Der letzte der Meta-Barone hat geschworen, niemals einen Sohn zu zeugen. Namenlos will das grausame Ritual des Vatermords, der vor der Initiation zum Meta-Baron steht, nicht mehr durchführen. Seine Allmacht soll mit seinem Tod der Vergessenheit anheim fallen. Doch eines Tages sieht sich Namenlos seines Gedächtnisses beraubt. Nur sein Ziel, das Herz des Universums und der Omnigraal, den er dort hinbringen muss, sind ihm geblieben. Mit seinem treuen Roboter Onko trifft er dort auf acht weise, uralte Entitäten, die ihm sein Gedächtnis zurückgeben und dem Meta-Baron absolute, unendliche Macht versprechen. Dafür muss er nur vier Aufgaben bewältigen, die noch niemand vor ihm meisterte.
So macht sich Namenlos mit seinem Meta-Schiff und Onko auf den Weg, sich Mächten zu stellen, die das gesamte Universum vernichten können, in seiner Hand jedoch zu Werkzeugen werden, die auf ewig unbesiegbar machen.

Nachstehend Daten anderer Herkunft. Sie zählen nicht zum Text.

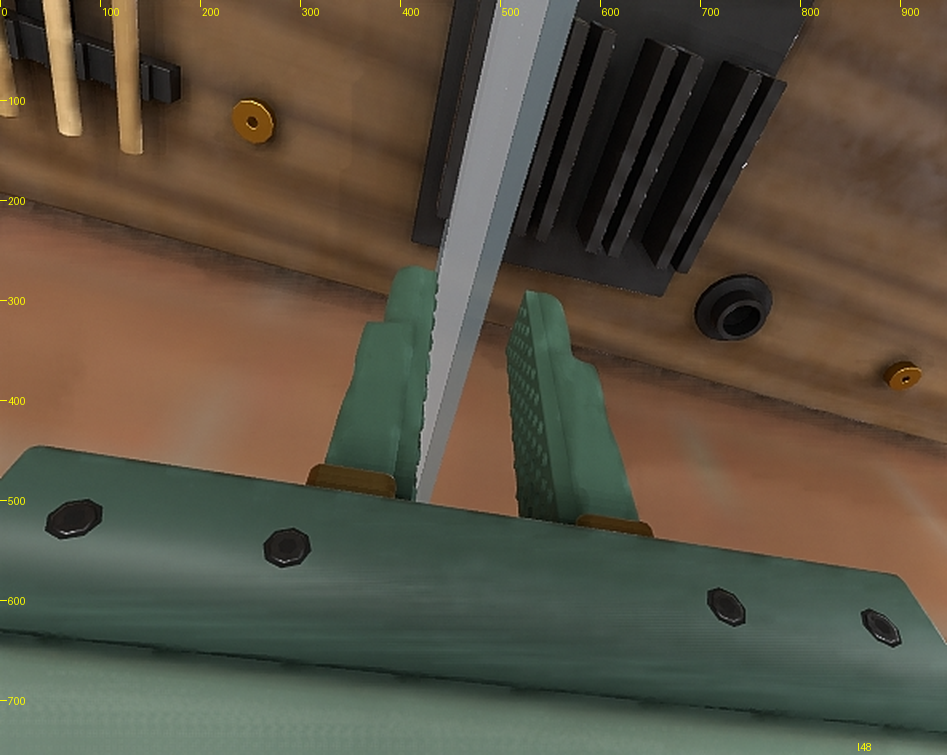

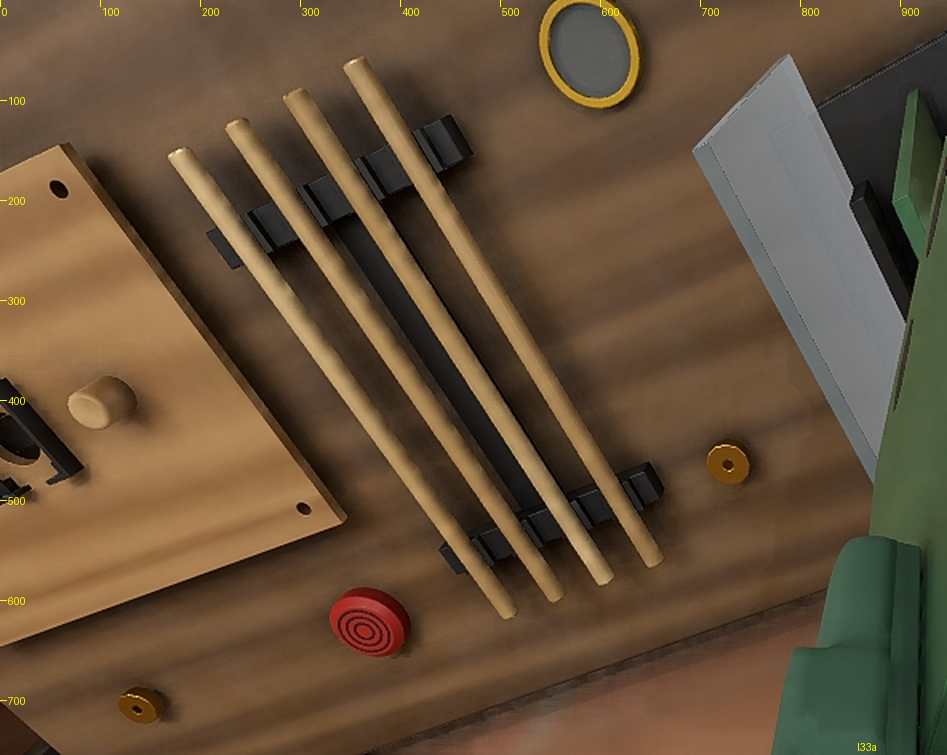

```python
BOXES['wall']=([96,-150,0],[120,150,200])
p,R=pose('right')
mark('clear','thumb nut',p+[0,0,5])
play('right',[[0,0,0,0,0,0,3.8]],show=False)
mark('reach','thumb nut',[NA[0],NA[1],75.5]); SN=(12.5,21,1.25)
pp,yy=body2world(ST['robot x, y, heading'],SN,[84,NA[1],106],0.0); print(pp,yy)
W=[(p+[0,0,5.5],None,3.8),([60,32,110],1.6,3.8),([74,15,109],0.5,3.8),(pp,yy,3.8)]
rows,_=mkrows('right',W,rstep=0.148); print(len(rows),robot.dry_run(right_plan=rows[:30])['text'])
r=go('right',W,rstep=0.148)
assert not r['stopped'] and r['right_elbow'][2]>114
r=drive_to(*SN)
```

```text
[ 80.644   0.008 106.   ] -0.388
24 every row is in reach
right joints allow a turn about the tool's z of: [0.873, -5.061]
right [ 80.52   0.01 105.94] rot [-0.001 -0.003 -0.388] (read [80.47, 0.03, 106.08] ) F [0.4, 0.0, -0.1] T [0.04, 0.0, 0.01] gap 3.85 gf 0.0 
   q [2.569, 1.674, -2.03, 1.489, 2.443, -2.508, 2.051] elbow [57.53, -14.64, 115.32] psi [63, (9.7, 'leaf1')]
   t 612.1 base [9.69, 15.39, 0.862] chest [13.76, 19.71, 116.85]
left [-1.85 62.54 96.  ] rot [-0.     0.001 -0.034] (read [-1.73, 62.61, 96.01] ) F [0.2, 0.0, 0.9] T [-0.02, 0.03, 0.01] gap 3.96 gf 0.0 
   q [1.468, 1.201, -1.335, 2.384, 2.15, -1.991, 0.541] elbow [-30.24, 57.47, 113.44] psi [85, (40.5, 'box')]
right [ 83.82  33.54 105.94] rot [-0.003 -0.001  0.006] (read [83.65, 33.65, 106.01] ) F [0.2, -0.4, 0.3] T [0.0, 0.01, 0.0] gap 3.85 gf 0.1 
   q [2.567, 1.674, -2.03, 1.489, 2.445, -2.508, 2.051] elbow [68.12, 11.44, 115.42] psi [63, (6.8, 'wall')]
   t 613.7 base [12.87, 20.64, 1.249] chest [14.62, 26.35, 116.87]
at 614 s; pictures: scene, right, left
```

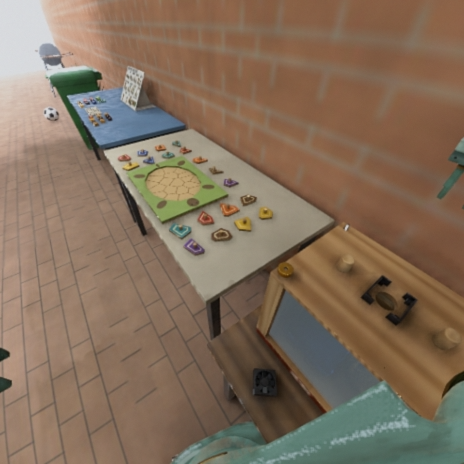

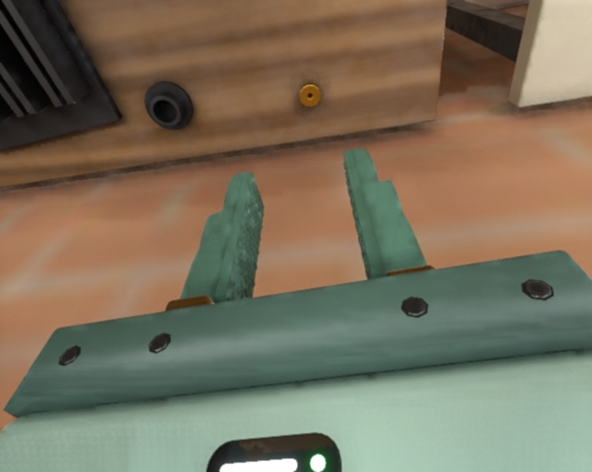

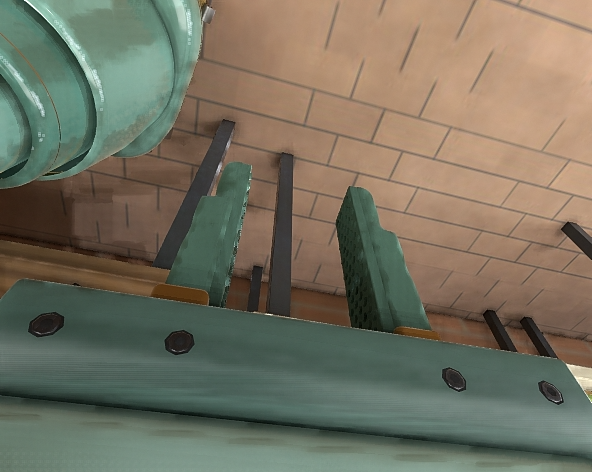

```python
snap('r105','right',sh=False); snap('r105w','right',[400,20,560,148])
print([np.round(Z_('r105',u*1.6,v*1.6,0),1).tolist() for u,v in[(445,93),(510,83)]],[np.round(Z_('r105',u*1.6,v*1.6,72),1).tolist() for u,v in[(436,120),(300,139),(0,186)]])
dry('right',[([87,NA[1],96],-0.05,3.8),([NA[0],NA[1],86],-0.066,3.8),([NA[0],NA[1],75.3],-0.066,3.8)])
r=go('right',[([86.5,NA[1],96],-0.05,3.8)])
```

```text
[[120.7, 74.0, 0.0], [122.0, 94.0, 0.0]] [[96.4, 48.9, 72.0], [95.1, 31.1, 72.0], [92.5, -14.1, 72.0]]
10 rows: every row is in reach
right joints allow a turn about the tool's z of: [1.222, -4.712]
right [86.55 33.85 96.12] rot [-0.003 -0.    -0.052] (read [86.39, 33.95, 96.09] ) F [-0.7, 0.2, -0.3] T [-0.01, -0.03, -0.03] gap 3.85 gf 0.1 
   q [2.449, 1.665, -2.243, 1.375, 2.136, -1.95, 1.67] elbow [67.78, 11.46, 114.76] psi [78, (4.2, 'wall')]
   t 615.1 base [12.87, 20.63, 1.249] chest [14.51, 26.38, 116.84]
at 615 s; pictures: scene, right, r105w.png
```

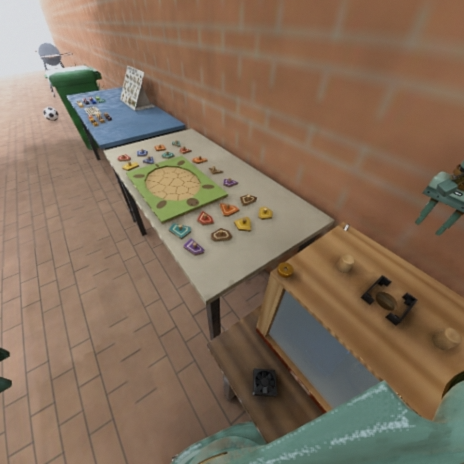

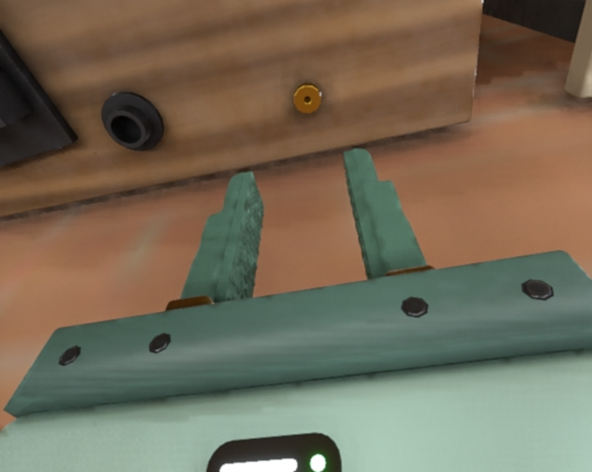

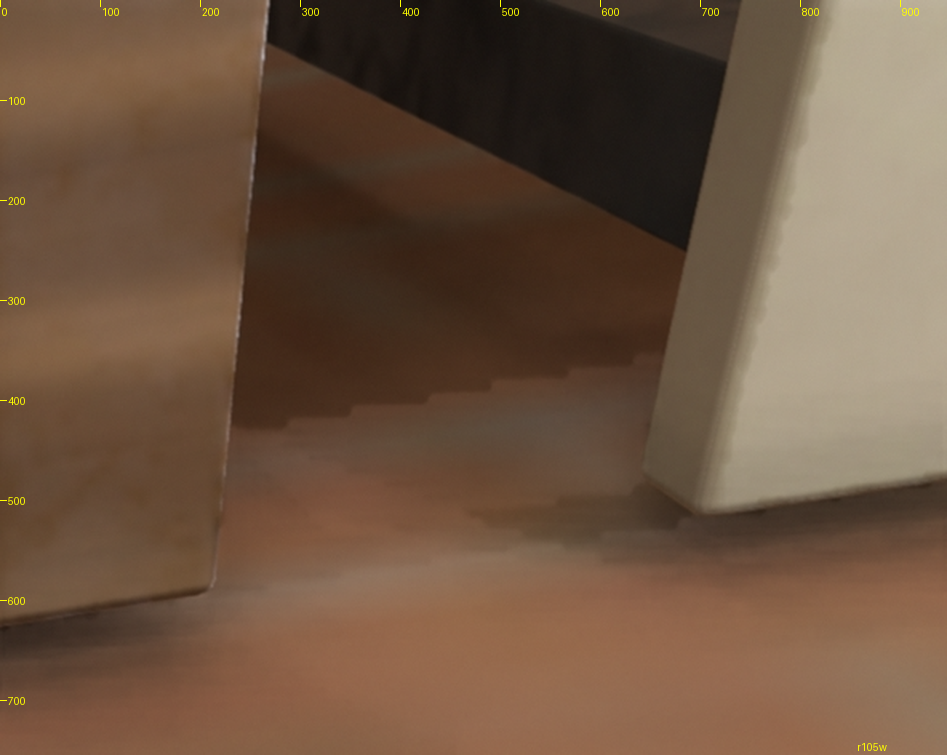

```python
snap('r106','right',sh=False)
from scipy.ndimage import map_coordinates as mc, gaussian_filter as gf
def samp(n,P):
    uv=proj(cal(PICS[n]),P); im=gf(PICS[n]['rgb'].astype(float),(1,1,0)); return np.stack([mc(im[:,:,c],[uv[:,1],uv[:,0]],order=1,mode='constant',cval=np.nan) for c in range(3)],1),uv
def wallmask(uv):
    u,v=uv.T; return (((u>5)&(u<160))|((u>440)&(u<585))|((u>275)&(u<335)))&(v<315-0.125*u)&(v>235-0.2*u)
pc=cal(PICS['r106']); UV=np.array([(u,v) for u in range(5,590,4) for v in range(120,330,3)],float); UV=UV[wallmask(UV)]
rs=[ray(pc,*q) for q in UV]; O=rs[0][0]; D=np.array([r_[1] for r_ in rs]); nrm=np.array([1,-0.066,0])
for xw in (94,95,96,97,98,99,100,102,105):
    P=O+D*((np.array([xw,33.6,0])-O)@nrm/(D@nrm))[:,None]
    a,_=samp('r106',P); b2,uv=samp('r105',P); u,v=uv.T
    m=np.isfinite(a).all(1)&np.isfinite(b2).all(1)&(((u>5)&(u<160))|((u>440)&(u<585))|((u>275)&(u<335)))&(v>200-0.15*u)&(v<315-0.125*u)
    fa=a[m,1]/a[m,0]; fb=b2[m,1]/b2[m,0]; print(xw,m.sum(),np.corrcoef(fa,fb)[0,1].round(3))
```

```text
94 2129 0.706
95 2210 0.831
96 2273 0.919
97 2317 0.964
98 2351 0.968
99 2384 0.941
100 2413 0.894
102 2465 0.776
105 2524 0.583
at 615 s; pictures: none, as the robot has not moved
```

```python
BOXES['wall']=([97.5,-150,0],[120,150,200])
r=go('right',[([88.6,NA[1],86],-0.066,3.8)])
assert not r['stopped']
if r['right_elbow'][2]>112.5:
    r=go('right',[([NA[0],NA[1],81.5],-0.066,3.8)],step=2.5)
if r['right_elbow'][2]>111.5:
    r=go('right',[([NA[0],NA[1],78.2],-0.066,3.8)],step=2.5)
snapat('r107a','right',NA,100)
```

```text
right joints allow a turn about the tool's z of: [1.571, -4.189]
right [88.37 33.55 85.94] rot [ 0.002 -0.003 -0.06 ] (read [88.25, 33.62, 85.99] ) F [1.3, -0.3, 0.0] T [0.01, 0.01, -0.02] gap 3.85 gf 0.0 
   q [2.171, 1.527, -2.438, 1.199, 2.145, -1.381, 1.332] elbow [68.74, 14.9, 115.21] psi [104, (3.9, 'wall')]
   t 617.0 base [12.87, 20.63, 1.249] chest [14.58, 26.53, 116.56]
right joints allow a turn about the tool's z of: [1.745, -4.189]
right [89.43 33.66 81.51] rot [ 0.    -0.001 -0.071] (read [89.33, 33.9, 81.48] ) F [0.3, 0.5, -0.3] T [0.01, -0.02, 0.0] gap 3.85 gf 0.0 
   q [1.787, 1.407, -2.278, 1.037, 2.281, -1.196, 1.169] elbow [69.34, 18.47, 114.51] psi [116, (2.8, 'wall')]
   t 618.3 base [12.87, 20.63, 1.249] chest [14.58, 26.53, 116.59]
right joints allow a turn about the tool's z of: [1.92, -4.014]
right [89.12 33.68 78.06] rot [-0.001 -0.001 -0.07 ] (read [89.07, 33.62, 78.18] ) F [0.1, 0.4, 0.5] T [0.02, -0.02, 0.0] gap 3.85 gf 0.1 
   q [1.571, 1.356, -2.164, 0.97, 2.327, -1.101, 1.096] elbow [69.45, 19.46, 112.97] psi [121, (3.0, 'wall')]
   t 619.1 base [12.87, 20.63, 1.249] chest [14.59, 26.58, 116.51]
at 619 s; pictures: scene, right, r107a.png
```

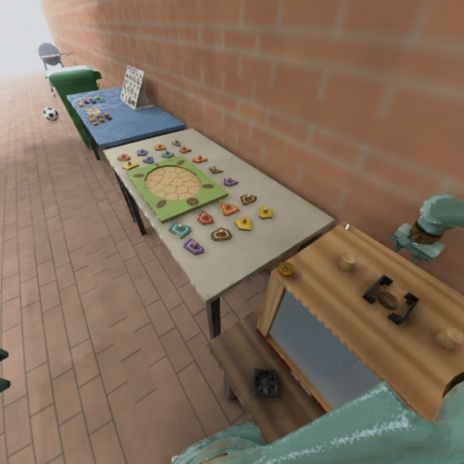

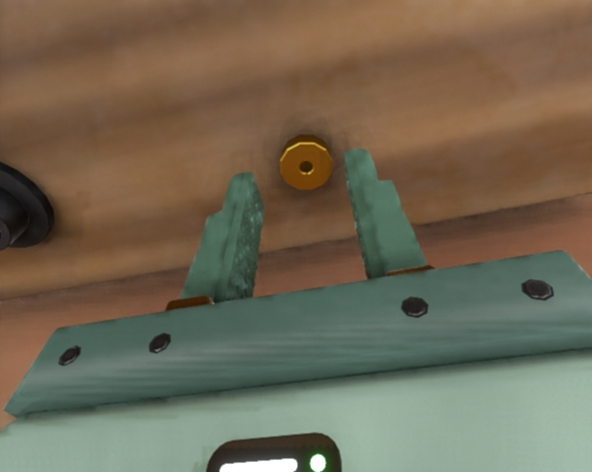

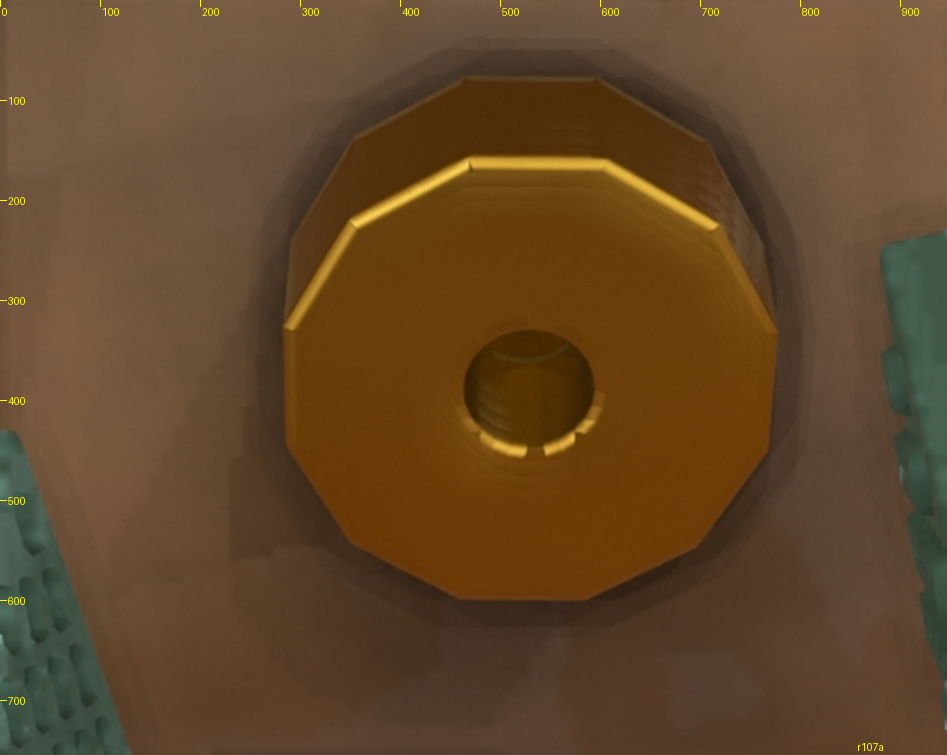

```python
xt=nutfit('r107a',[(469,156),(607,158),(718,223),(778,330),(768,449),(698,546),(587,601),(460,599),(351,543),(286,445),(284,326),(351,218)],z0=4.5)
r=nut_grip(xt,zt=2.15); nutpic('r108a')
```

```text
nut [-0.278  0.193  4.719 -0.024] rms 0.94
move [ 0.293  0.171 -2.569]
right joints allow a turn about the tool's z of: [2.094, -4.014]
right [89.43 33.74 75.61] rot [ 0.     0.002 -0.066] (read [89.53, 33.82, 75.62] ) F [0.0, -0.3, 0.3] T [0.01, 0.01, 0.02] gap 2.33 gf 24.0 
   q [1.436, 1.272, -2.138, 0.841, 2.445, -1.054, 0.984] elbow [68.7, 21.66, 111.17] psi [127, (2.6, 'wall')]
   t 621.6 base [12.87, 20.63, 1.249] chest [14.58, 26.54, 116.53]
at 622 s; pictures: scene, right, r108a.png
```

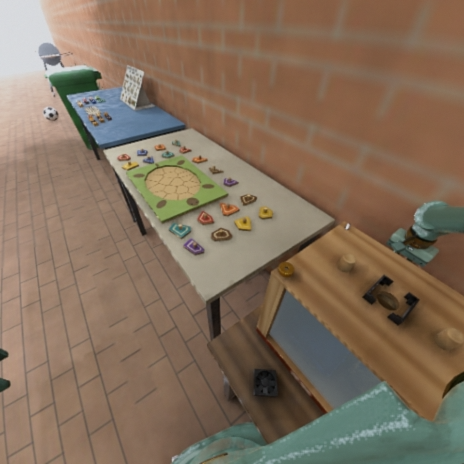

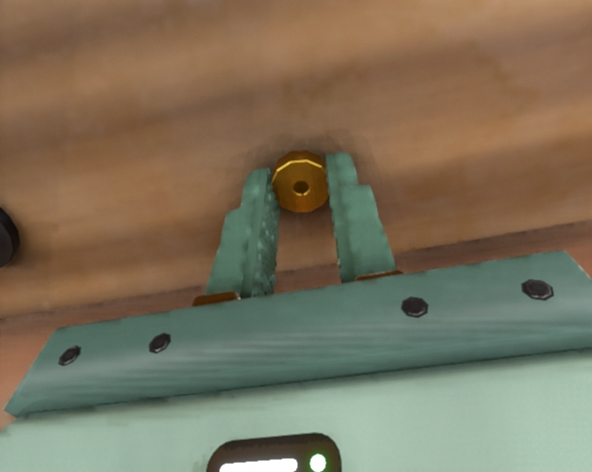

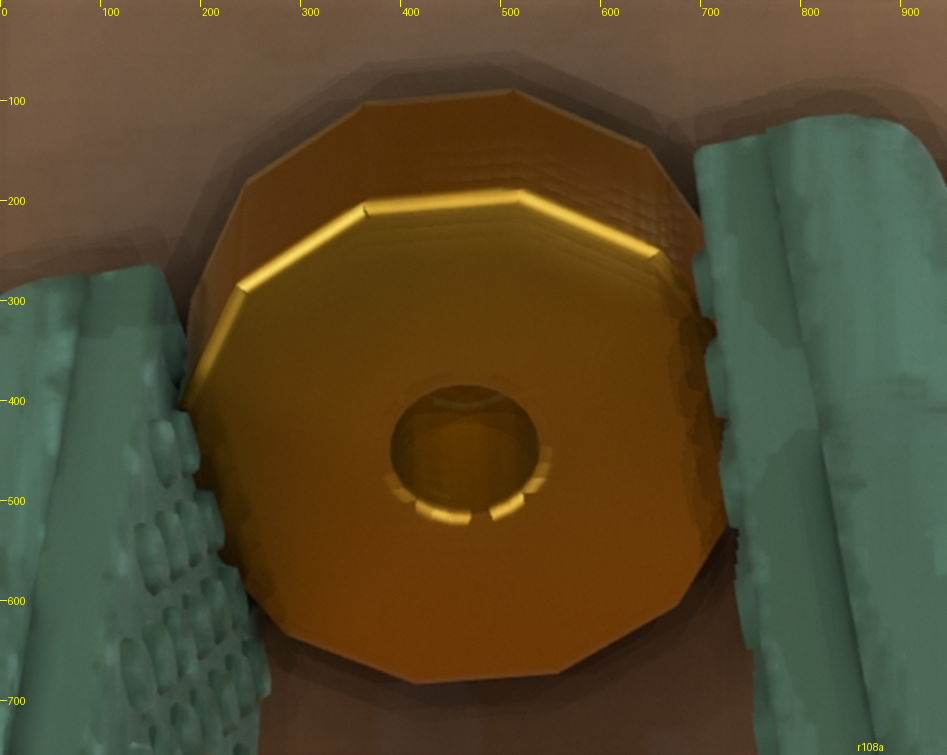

In der langen Reihe der Veröffentlichungen hat "Die Waffen des Meta-Barons" eine Sonderstellung. Nicht nur die extrem lange Entstehungszeit von fast einem Jahrzehnt, auch die Zusammenstellung zweier völlig unterschiedlicher Artworks in einem Band lassen dieses Abenteuer als Unikum erscheinen. Chronologisch ans Ende der langen Veröffentlichungsreihe über den Incal und die Meta-Barone gehörend, erscheint es in Deutschland einige Wochen vor dem vierten Doppelband, der den Protagonisten der "Waffen des Meta-Barons" überhaupt erst vorstellt.

Fans des großen und unvergleichlichen Jodorowsky werden nicht zögern diesen Band zu erwerben, für sie gehört jedes Album in die eigene Sammlung. Wer aber von den Meta-Baronen wenig gelesen hat und die jüngst neu aufgelegten Doppelbände nicht kennt, sollte Abstand von einem Kauf nehmen. Die Geschichte - obzwar eigenständig - wirkt abstrus und wenig überzeugend auf Neulinge, vielleicht sogar abschreckend.
Denn was Jodorowsky hier zusammengesponnen hat, ist nicht auf dem Niveau seiner sonstigen Ergüsse über die Meta-Barone. Es ist eine teilweise schwülstige, manchmal arg vorhersehbare Story über einen Heros, dem Selbstzweifel ebenso fremd sind wie Skrupel oder gar eine wie auch immer geartete Moral. Sinn macht dieses Abenteuer nicht, es wirkt wie ein Alptraum nach einer durchzechten Nacht.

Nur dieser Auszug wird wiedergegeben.